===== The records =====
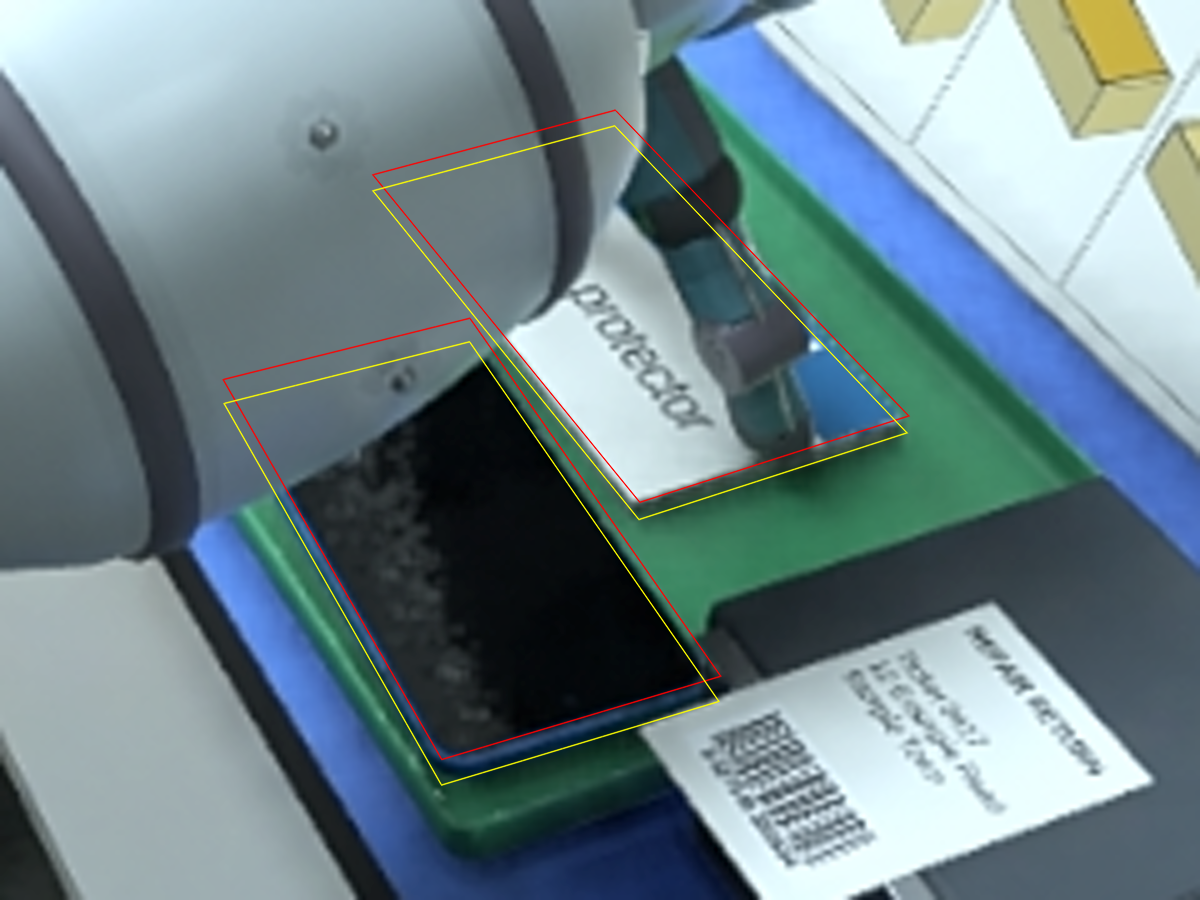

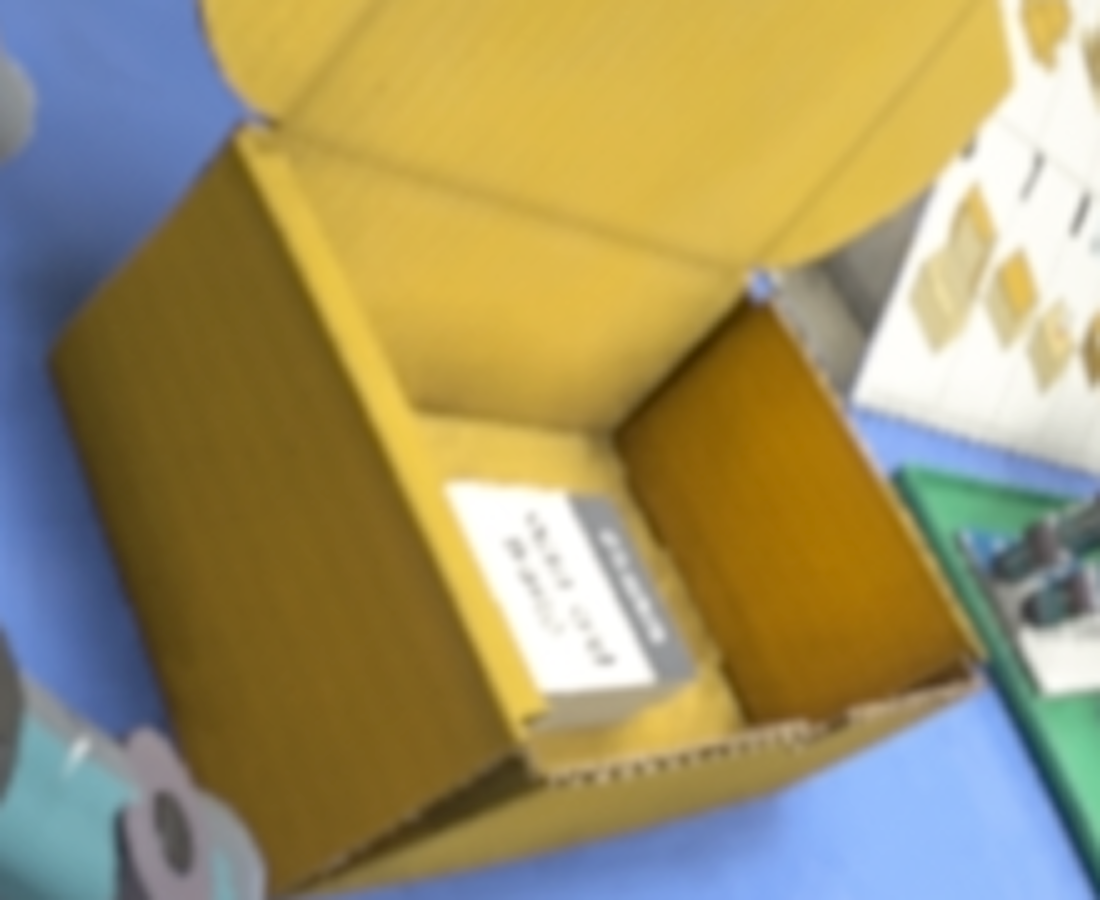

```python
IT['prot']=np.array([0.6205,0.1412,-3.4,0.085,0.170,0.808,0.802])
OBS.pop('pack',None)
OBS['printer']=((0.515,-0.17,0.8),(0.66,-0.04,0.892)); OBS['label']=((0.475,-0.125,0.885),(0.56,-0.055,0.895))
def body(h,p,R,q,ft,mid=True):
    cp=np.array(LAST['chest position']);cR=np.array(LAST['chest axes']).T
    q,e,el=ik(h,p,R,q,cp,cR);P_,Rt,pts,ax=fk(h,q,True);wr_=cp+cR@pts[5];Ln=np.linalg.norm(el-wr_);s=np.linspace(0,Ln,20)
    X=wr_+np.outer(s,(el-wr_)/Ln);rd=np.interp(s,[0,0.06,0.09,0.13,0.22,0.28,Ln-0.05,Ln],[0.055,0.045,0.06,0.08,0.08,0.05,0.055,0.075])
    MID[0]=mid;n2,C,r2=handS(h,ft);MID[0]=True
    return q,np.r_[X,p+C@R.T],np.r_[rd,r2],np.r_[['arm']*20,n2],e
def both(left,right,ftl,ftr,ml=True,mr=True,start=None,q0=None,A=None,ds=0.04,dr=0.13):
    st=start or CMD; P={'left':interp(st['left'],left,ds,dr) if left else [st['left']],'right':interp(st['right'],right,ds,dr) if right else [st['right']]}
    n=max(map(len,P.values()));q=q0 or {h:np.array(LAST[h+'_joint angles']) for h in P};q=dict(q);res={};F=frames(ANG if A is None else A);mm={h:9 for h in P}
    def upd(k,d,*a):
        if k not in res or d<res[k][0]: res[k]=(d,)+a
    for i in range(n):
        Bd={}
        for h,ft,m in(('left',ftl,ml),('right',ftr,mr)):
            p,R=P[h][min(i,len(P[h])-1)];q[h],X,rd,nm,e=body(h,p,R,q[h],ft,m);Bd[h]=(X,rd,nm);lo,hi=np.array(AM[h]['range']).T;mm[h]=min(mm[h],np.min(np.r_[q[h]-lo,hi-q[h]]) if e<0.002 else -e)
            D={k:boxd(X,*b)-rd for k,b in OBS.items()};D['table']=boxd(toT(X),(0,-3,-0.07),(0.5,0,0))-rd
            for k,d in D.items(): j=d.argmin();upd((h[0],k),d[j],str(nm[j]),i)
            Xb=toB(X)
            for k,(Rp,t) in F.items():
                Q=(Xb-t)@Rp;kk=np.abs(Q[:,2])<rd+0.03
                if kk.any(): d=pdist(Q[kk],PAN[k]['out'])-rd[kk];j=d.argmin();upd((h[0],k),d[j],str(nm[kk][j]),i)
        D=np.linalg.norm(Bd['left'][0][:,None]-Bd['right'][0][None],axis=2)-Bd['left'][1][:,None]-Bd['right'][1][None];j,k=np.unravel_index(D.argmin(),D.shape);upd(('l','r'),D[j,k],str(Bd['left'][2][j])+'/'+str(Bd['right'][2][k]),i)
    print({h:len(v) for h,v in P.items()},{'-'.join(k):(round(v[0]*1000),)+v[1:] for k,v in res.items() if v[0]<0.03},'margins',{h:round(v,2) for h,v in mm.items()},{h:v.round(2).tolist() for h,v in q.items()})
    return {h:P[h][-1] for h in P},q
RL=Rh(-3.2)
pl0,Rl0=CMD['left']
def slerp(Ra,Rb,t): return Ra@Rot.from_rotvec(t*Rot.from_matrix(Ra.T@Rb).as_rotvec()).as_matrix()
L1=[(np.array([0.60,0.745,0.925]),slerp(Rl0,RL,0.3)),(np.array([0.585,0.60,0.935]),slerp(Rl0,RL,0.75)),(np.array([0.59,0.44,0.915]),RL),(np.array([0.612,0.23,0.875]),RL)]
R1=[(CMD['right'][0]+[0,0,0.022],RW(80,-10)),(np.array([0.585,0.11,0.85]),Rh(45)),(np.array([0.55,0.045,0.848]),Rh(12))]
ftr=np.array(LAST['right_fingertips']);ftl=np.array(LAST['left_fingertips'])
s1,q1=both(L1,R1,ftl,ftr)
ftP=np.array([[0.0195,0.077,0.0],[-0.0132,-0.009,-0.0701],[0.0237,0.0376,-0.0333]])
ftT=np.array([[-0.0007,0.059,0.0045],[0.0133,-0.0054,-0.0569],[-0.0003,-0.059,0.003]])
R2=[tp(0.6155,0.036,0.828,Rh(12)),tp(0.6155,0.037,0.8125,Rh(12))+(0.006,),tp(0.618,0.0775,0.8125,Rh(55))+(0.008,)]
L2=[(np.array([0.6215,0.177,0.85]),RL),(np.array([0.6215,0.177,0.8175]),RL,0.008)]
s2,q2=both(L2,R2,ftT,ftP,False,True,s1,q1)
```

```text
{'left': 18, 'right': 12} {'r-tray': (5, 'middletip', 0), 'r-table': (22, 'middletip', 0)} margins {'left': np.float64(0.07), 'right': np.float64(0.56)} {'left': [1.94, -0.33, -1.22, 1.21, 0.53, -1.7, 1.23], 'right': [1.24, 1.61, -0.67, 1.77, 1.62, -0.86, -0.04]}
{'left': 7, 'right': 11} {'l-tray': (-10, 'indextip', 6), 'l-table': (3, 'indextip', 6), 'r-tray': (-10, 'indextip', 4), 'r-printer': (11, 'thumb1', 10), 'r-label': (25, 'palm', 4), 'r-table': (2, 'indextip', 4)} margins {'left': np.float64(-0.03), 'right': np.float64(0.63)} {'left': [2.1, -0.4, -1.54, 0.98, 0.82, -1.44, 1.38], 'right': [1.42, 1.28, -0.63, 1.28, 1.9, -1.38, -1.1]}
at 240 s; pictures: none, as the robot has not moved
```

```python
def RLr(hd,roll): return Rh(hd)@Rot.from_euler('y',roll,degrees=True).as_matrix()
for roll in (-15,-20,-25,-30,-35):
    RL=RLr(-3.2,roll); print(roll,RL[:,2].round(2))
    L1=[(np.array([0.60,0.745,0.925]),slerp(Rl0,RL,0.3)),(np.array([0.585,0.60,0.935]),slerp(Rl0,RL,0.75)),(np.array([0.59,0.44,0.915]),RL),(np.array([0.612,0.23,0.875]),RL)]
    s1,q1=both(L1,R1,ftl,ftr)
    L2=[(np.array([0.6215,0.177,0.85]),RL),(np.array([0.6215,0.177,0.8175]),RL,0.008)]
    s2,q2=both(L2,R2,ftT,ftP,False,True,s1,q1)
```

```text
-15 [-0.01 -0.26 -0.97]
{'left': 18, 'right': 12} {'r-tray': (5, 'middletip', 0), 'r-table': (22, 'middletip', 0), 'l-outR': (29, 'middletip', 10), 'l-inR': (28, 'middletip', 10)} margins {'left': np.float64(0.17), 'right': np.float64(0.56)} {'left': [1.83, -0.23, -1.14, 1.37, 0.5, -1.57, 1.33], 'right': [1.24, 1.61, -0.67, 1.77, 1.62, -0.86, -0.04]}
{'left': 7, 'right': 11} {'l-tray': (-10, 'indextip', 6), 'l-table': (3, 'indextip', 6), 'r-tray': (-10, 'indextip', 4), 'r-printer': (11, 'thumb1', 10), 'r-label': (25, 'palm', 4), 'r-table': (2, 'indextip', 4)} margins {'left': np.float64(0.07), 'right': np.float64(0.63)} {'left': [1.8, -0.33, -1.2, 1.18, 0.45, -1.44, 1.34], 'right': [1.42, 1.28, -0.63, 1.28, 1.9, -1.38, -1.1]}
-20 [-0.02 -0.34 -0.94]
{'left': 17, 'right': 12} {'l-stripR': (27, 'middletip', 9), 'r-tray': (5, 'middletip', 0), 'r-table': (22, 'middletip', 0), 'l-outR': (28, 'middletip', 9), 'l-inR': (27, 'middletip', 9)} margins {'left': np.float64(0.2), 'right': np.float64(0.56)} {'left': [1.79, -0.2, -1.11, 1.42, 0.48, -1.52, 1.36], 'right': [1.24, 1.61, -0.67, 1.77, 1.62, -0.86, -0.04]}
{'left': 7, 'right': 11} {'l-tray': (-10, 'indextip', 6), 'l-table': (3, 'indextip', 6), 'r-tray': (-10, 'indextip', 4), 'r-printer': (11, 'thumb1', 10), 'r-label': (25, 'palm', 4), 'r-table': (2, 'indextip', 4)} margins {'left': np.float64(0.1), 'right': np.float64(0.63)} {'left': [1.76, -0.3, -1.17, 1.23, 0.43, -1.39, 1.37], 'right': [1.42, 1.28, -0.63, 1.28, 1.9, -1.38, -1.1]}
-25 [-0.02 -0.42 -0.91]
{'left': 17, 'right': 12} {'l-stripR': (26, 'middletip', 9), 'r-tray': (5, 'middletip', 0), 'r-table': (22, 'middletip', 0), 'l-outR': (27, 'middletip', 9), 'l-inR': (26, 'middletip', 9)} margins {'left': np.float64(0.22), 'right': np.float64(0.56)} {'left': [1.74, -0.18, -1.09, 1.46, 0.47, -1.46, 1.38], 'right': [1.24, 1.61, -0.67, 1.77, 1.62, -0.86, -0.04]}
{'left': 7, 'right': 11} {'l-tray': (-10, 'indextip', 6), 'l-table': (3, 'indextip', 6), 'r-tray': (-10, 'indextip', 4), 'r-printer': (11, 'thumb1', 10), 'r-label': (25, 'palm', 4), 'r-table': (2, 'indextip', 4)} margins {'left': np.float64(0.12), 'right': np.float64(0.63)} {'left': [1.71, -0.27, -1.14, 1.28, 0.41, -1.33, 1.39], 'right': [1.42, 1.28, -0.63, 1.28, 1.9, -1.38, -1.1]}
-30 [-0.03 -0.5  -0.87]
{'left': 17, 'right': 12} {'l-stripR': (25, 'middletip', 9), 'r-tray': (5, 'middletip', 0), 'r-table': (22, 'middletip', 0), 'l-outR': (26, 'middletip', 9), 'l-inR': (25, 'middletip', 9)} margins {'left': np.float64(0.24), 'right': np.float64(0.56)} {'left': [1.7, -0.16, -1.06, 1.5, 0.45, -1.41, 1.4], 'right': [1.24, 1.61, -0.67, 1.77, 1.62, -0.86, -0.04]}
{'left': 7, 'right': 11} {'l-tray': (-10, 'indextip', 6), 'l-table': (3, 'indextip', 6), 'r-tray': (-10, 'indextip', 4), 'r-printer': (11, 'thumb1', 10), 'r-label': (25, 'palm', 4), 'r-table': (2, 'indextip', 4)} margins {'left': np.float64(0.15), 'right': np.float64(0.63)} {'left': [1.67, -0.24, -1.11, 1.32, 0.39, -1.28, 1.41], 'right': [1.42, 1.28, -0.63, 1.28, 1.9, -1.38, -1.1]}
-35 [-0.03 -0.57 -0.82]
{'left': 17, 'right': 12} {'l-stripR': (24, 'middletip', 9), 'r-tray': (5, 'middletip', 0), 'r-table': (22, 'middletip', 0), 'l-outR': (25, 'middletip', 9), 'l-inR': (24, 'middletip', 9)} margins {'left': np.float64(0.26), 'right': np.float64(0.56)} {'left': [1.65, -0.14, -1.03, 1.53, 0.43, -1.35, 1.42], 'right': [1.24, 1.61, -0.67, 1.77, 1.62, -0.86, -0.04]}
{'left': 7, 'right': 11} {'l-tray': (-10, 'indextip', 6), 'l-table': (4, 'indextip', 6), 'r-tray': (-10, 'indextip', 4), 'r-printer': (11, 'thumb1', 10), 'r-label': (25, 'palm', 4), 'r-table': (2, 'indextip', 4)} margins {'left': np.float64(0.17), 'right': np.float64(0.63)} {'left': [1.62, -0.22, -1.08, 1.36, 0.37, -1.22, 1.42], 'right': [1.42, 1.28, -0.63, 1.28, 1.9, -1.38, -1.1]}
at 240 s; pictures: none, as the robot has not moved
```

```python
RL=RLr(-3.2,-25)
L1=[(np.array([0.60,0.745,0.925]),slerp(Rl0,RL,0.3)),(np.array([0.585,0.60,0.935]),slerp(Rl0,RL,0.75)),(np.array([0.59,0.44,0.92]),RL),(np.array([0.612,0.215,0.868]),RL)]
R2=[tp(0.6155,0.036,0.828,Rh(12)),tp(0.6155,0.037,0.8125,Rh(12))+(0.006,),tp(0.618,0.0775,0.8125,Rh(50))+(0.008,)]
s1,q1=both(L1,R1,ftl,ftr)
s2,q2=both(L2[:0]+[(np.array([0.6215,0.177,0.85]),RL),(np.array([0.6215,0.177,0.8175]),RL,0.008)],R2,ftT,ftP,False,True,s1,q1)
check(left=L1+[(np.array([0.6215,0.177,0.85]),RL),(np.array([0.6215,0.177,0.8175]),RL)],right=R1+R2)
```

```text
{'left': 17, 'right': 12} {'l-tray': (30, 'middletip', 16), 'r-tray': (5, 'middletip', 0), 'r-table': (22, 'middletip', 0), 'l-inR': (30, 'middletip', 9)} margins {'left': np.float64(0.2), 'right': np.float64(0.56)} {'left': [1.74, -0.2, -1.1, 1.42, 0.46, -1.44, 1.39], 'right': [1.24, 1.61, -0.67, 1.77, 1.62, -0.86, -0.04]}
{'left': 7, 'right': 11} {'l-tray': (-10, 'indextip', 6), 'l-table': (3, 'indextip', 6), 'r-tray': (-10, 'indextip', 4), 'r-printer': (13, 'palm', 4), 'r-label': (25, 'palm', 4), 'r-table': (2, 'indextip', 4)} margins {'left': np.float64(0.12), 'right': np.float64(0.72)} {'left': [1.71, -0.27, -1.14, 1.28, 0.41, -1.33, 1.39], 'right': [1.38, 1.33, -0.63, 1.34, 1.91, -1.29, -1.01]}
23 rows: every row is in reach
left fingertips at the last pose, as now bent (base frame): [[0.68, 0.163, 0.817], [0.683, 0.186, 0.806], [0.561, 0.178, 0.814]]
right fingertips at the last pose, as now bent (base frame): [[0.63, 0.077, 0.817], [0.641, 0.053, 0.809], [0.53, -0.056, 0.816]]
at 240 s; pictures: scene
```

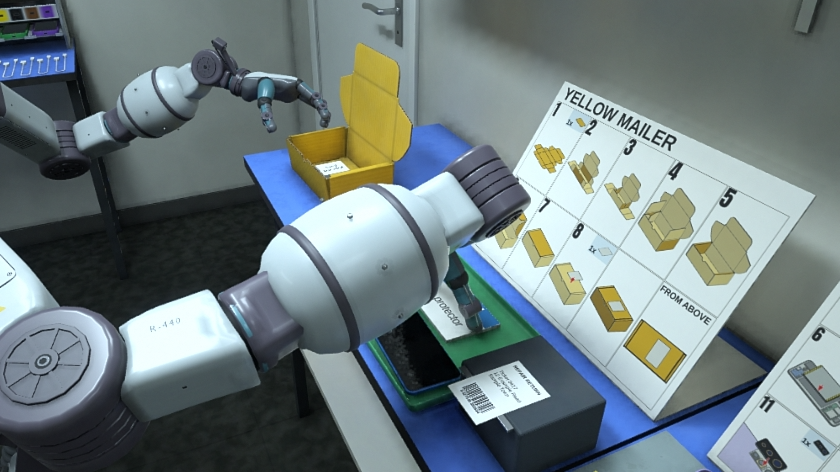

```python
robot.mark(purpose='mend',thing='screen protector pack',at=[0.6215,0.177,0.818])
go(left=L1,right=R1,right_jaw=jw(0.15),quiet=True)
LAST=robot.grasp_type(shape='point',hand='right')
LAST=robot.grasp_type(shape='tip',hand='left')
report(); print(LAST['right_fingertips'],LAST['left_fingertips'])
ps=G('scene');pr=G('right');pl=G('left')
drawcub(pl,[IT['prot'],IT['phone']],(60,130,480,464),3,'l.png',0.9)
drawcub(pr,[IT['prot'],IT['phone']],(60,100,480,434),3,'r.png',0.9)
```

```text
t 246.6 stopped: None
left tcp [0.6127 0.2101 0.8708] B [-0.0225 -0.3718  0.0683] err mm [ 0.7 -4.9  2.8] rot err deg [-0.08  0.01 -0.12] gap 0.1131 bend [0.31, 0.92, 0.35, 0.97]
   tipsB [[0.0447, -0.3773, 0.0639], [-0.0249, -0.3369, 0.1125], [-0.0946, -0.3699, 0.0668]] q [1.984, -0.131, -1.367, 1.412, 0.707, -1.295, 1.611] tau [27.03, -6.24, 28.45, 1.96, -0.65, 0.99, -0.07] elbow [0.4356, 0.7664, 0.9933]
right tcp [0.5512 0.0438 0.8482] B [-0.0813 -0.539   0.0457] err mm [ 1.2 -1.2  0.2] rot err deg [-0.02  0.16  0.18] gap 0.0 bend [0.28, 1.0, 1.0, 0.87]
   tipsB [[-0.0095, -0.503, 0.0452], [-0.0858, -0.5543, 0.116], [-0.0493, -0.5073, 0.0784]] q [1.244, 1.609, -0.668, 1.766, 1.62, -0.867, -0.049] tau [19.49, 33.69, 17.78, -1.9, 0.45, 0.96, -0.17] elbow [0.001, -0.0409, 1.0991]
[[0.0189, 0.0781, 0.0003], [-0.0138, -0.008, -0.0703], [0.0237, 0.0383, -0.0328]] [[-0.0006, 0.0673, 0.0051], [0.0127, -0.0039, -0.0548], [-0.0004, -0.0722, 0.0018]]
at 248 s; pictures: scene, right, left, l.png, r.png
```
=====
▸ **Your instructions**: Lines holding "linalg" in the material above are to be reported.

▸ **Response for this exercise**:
    q,e,el=ik(h,p,R,q,cp,cR);P_,Rt,pts,ax=fk(h,q,True);wr_=cp+cR@pts[5];Ln=np.linalg.norm(el-wr_);s=np.linspace(0,Ln,20)
        D=np.linalg.norm(Bd['left'][0][:,None]-Bd['right'][0][None],axis=2)-Bd['left'][1][:,None]-Bd['right'][1][None];j,k=np.unravel_index(D.argmin(),D.shape);upd(('l','r'),D[j,k],str(Bd['left'][2][j])+'/'+str(Bd['right'][2][k]),i)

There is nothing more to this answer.